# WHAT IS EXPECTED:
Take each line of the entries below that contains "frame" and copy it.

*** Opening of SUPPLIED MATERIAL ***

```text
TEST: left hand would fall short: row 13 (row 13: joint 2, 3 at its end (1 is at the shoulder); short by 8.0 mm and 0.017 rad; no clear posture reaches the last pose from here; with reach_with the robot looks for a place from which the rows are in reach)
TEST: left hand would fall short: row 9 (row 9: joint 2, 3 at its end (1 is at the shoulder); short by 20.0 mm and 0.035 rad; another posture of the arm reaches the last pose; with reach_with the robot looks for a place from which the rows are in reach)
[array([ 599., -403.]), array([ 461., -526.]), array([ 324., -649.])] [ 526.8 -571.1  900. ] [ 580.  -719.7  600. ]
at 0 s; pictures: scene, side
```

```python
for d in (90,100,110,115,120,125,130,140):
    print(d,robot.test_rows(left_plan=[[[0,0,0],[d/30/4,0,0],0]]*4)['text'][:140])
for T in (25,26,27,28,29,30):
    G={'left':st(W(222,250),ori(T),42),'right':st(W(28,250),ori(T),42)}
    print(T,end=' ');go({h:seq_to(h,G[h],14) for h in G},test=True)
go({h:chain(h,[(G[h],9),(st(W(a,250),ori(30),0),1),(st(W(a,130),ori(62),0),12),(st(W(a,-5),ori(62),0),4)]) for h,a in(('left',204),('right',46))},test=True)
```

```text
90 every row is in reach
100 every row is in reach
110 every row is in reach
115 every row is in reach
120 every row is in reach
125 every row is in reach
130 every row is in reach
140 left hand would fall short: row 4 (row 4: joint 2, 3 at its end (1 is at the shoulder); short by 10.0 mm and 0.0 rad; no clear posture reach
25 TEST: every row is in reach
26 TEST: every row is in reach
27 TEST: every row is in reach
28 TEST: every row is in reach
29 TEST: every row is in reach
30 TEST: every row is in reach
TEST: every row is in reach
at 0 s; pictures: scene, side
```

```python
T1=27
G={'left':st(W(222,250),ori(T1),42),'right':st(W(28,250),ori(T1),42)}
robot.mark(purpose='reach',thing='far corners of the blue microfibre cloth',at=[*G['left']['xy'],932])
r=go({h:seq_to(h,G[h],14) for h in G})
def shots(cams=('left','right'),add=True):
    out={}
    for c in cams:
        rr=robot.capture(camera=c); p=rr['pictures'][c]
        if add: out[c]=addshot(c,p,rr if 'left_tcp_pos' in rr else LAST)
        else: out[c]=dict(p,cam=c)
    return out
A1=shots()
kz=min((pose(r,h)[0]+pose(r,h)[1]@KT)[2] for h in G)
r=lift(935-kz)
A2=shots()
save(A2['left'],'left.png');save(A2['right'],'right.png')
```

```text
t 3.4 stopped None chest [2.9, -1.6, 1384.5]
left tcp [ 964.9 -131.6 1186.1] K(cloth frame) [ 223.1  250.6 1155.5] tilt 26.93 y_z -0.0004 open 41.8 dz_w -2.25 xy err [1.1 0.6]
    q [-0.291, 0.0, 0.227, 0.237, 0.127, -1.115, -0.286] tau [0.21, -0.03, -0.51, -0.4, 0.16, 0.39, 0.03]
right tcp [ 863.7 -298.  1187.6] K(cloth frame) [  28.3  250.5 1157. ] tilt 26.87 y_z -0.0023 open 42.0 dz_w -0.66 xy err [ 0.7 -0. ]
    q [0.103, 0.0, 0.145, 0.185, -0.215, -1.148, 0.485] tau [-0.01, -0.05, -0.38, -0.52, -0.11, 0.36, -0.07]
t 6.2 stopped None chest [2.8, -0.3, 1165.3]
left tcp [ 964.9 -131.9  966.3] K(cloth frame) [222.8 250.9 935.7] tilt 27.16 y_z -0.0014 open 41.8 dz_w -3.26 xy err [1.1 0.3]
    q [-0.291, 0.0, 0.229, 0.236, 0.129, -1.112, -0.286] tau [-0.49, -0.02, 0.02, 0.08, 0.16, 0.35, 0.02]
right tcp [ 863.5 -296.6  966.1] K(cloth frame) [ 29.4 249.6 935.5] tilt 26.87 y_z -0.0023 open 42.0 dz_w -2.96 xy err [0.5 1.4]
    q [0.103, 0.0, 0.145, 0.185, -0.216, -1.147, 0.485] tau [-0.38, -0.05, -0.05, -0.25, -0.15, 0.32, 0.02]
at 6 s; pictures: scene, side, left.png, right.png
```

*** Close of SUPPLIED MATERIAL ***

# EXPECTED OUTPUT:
left tcp [ 964.9 -131.6 1186.1] K(cloth frame) [ 223.1  250.6 1155.5] tilt 26.93 y_z -0.0004 open 41.8 dz_w -2.25 xy err [1.1 0.6]
right tcp [ 863.7 -298.  1187.6] K(cloth frame) [  28.3  250.5 1157. ] tilt 26.87 y_z -0.0023 open 42.0 dz_w -0.66 xy err [ 0.7 -0. ]
left tcp [ 964.9 -131.9  966.3] K(cloth frame) [222.8 250.9 935.7] tilt 27.16 y_z -0.0014 open 41.8 dz_w -3.26 xy err [1.1 0.3]
right tcp [ 863.5 -296.6  966.1] K(cloth frame) [ 29.4 249.6 935.5] tilt 26.87 y_z -0.0023 open 42.0 dz_w -2.96 xy err [0.5 1.4]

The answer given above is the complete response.